Imbocchiamo la lunghissima via dei Cappuccini e dopo alcuni chilometri incrociamo la Statale n.17. Tiriamo dritti: davanti a noi massicci calcarei solcati da ripidi e aspri valloni: è il biglietto da visita della Majella. Proseguiamo per un altro paio di chilometri lungo un falsopiano in salita, ma poi, all’improvviso, ecco i primi tornanti e le prime rampe che portano verso Pacentro. Si sale abbastanza dolcemente per circa quattro chilometri, ma l’ultimo strappo prima di entrare in paese è una fucilata nelle gambe. Ci si ritrova ansanti davanti alla fontana posta al bivio. In questo punto i blog dei cicloamatori consigliano di fare scorta d’acqua: da ora, e fino al passo, non ci sono altre fonti. Eseguiamo alla lettera. Si riprende a salire. Le pendenze sono medio-alte e l’ombra quasi inesistente. Dalla nostra però abbiamo l’orario mattutino e un venticello fresco che spira da occidente. Una serie di ripidi tornanti, alternati a lunghi rettilinei, ci portano rapidamente in quota. E Pacentro rimpicciolisce e scolora stagliandosi sulla piana. Le pendenze mutano continuamente e in alcuni passaggi sfiorano il dieci per cento. Ma noi saliamo senza fatica. E la faccenda ha quasi del prodigioso. Siamo ormai nel cuore della montagna e la strada che s’addentra sinuosa tra le rocce è bellissima e solitaria. Come al solito spingo un rapporto lungo, troppo lungo per i miei compagni e in breve mi trovo a pedalare da solo. D’altra parte si sa, in montagna ognuno deve dar retta al proprio passo. Si sale ancora e gradualmente la vegetazione d’alto fusto lascia spazio alle praterie d’alta quota. Gli ultimi chilometri sono un falsopiano in salita che conduce ad un bivio: a destra Campo di Giove; a sinistra Pescara e Passo San Leonardo. Mancano tre chilometri allo scollinamento. E sono quelli più belli perché la fatica ormai è finita e ci si può godere lo spettacolo della natura. Tutto intorno s’innalzano Monte Amaro (2.795, la vetta più alta della Majella), Monte Acquaviva, Monte Morrone. E non hanno più l’aspetto minaccioso di chi vuol sbarrare il passo, ma il volto cordiale di chi accoglie un vecchio amico. Sotto il cartello che indica la fine della salita il mio contachilometri segna 23. Di cui 19 di salita: due ore e dieci minuti di fatica, alla velocità di dieci chilometri all’ora circa. Non male, direi.

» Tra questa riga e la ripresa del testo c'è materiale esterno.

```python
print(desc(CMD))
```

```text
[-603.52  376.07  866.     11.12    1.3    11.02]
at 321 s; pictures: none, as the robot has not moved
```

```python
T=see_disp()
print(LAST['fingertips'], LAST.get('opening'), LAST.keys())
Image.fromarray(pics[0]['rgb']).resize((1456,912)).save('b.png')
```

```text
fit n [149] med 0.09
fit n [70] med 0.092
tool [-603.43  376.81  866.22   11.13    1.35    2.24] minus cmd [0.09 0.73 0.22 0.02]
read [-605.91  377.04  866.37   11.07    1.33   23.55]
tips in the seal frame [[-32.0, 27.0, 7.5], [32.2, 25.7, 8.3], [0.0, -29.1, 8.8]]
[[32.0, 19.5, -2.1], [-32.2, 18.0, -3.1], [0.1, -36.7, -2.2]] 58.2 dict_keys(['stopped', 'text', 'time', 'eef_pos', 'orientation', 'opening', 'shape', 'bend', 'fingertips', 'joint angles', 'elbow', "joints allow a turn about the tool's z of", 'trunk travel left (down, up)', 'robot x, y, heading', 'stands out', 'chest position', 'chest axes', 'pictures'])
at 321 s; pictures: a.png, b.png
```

I compagni mi raggiungono dopo una ventina di minuti, e sono tutti entusiasti per l’impresa. Alessandra più di tutti. Da ora in poi è tutta discesa o quasi. Prima di ripartire ci regaliamo una lunga pausa di recupero. Accanto a noi si fermano altri due ciclo-viaggiatori, due ragazzi che, partiti da Abbatéggio, raggiungeranno Roccaraso. Uno di questi è milanese e non riesce a contenere il suo entusiasmo per la bellezza di questi luoghi. L’altro è di Pescara, e non ha molte energie da spendere in conversazioni frivole…! E si riparte. La discesa che porta verso valle è stretta e tortuosa, e in alcuni punti c’è del brecciolino assassino. La prudenza è d’obbligo. Superiamo di slancio Sant’Eufemia a Majella e a seguire la bellissima Caramanico Terme. Abbiamo abbandonato la provincia dell’Aquila e siamo entrati in quella di Pescara. Ancora una serie di saliscendi e finalmente, dopo un’ansa che aggira la stretta gola sulla quale si erge Roccamorice, eccoci a fine tappa.
Il paese è piccolissimo e seduti ai tavolini dei bar ci sono gruppetti di pensionati che giocano a carte.

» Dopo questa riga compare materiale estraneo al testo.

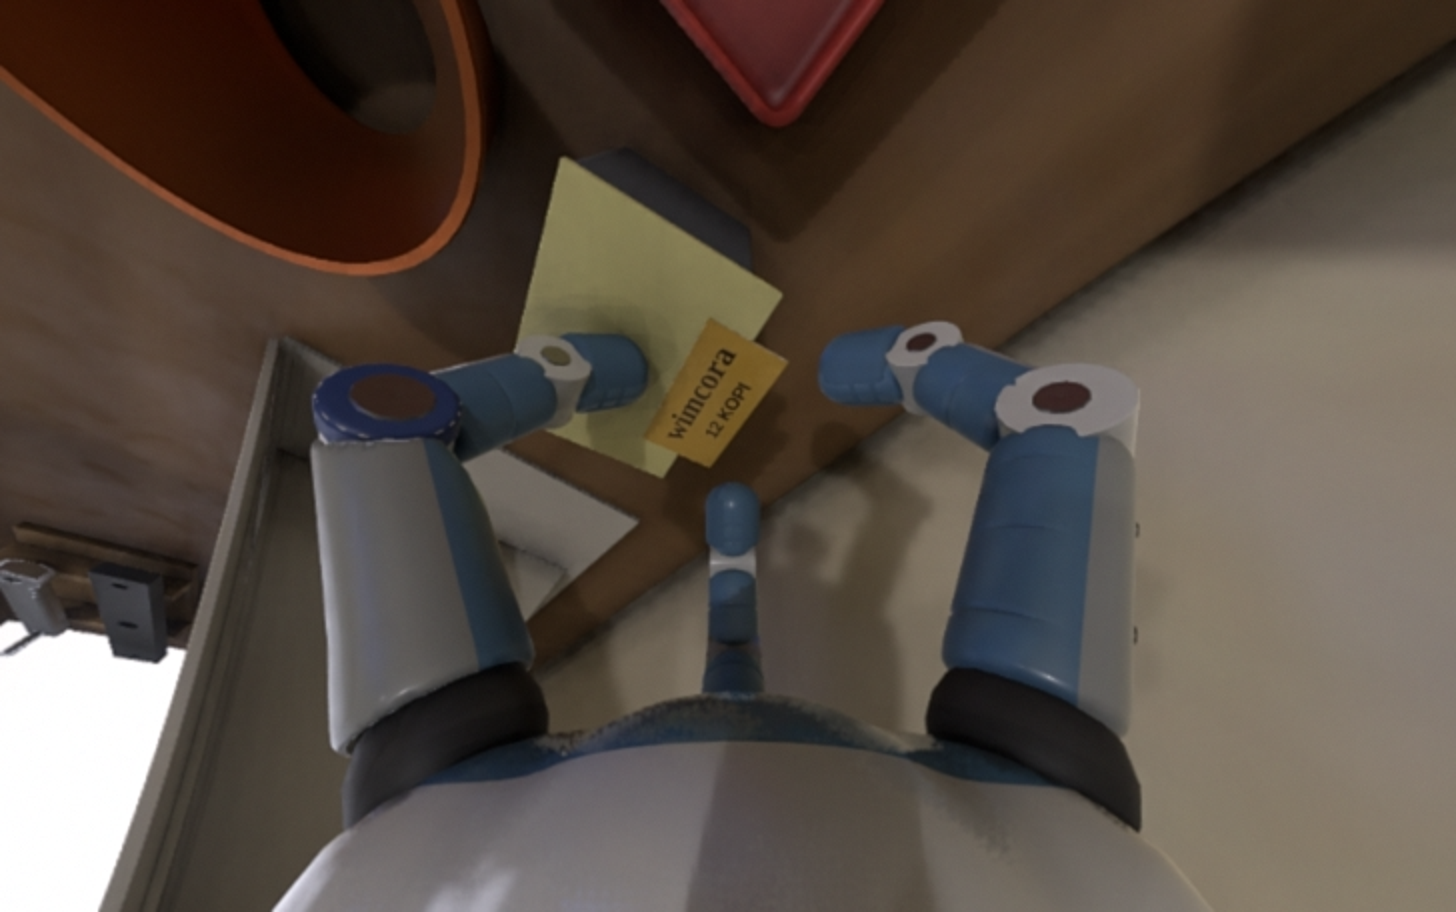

Come premio della nostra fatica quotidiana siamo alla ricerca della crema di caffè: quella che piace tanto ad Alessandra. Alfio si fionda nel primo bar come un marines sulla spiaggia di Mogadiscio, ma ne esce poco dopo con aria sconsolata: “Al massimo ci fanno un caffè shakerato”. Proviamo in quello dopo, e questa volta Alfio esce con i pugni alzati e il sorriso del vincitore.

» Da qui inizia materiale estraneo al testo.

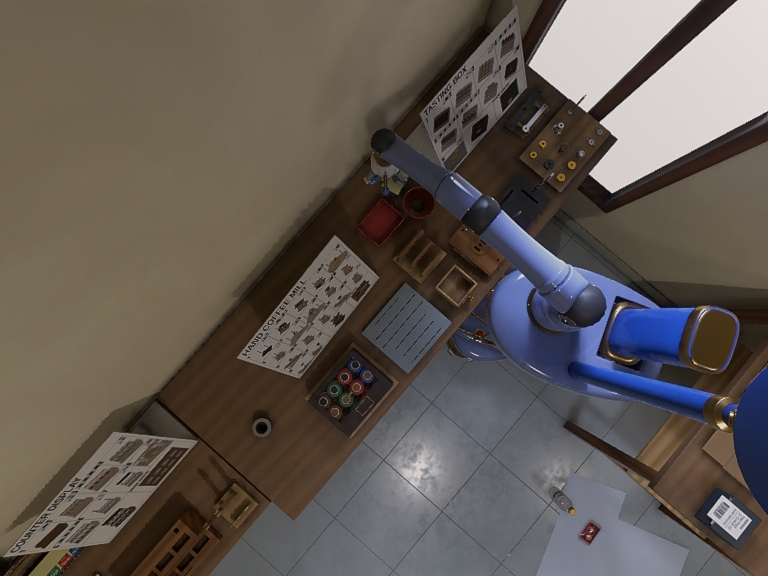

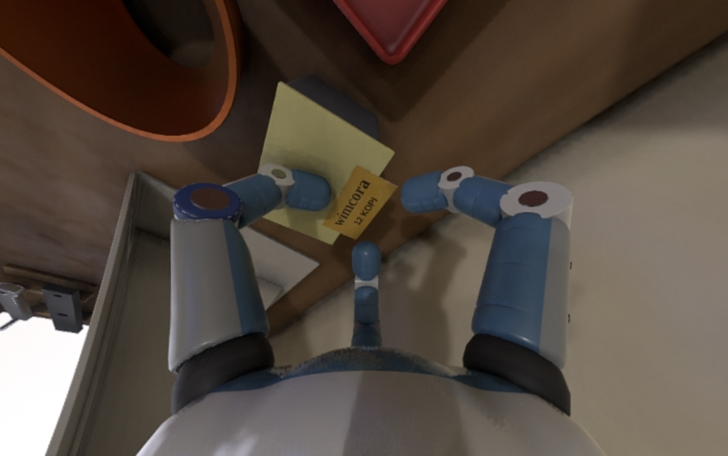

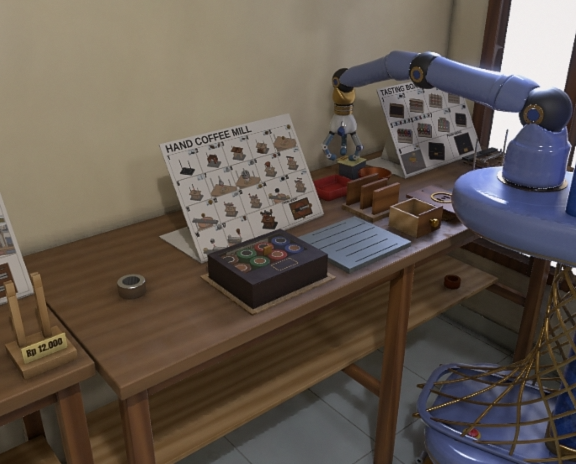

Raggiungiamo il nostro albergo e la stanchezza si fa sentire. E poi i letti sono così comodi…! Ancora un attimo di esitazione e ci sarebbe l’oblio. E dunque, con una forza di volontà che non sapevo di possedere, mi tiro su e mi preparo ad uscire: c’è ancora un’ultima cosa da vedere prima di chiudere questa giornata. Alessandra e Simona mi guardano perplesse. Alfio dorme. «Se non parto subito non mi muovo più» - commento - «Vi chiamo quando sono là, così vi dico anche com’è la strada».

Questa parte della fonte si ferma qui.